Our study design had several strengths. We prospectively measured diet and known UL risk factors, thereby eliminating the potential for recall bias. We used a nutrient database that has rigorously evaluated its standard values of GI and GL (34, 69). A previous study using FFQ data from our cohort found a significant positive association of GI with risk of type 2 diabetes, suggesting low potential for exposure misclassification (45). The high rate of follow-up for each questionnaire period reduced the potential for bias from differential loss to follow-up. The large sample size and high number of incident cases provided excellent power to detect small effects and control for many putative risk factors for UL.

Our data analysis adjusted for many covariates because dietary factors correlate with other lifestyle factors, such as vigorous exercise and smoking, which may confound the association between diet and UL risk (61, 70). Dairy products were of particular interest because milk has been shown to be positively correlated with circulating IGF-I concentrations (71), and dairy products were inversely associated with UL in our cohort (63). However, associations of GI and GL with UL risk did not substantially change after adjustment for total dairy intake (data not shown), which suggests that dairy products are an unlikely confounder or mediator of our associations. GL was inversely associated with diabetes at baseline in our cohort (likely related to low-carbohydrate diets prescribed to diabetic persons), and diabetes was inversely associated with risk of UL in 3 of 4 studies that examined this relation (31, 60, 72, 73). The small number of UL cases who also had diabetes in our young cohort sample precluded a meaningful examination of whether diabetes modified the associations of UL with GI and GL.

A limitation of our study was that participants self-reported their UL diagnosis. However, our validation study confirmed 96% of UL diagnoses in the participants who released their medical records, and these cases were similar to cases who did not release their records with respect to reported symptoms, method of diagnosis, and predictors of UL (52). Because UL is often asymptomatic, true cases will have been missed. However, we expect any disease misclassification to be nondifferential because diet was assessed before the report of UL, and such misclassification usually results in bias toward the null (74). This could explain why we found a positive relation between GL and UL risk only among younger women, whose case status is less likely to be misclassified (5). Our case group likely represents women with symptomatic disease because most cases in the validation study (71%) reported symptoms before the initial diagnosis, a low percentage of cases (13%) were detected incidentally, and rates of UL diagnoses in our study are similar to rates for black women reported in other US studies (75).

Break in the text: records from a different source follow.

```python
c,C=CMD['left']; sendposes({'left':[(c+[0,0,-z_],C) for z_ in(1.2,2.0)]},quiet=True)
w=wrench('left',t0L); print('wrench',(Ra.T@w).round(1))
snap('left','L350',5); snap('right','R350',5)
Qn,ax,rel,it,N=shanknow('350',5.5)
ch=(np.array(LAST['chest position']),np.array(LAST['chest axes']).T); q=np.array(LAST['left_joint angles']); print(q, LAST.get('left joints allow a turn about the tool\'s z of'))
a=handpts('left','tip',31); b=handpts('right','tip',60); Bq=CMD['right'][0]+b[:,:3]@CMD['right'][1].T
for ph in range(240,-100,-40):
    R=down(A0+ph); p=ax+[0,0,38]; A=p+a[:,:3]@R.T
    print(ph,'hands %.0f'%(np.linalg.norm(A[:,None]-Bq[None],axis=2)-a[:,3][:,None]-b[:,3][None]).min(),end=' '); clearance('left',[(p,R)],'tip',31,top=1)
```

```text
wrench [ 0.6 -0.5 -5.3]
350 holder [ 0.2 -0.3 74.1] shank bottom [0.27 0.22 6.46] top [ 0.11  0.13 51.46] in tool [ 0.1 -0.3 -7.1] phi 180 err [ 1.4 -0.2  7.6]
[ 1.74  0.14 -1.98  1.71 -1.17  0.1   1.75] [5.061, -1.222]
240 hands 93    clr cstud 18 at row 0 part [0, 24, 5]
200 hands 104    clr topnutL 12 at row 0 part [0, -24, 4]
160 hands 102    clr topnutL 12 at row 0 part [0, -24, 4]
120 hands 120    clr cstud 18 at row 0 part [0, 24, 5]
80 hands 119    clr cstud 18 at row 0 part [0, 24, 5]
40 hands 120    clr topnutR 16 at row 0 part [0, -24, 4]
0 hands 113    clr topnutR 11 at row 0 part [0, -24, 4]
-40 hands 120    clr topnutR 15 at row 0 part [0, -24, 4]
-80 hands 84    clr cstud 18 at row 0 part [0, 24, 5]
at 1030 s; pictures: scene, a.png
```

Another limitation was error in measuring long-term nutrient intakes using FFQs, which would generally bias diet-disease associations toward the null. Given that our validation study found greater accuracy in correlations between the FFQ and dietary recalls/records in more educated women, the positive GI-UL association in college-educated women may reflect reduced bias from nondifferential exposure misclassification (76). In addition, it may be more difficult to discern an association of dietary GL with UL in energy-adjusted analyses. Dietary GL is the product of dietary GI and carbohydrates, and isoenergetic comparisons of GL quintiles mix the effect of substituting a higher dietary GI with the effect of substituting the carbohydrate content for an isoenergetic quantity of fat and/or protein, which may produce different metabolic effects (77). However, protein and fat intakes were unrelated to UL risk in the BWHS, and adjustment for these factors did not change the results appreciably (data not shown).

In summary, we observed a small positive association of GI with UL risk overall and slightly stronger associations of GL with UL in younger women and GI with UL in college-educated women. Further studies of prospectively measured and validated dietary intake are needed to determine whether these findings reflect chance or real associations.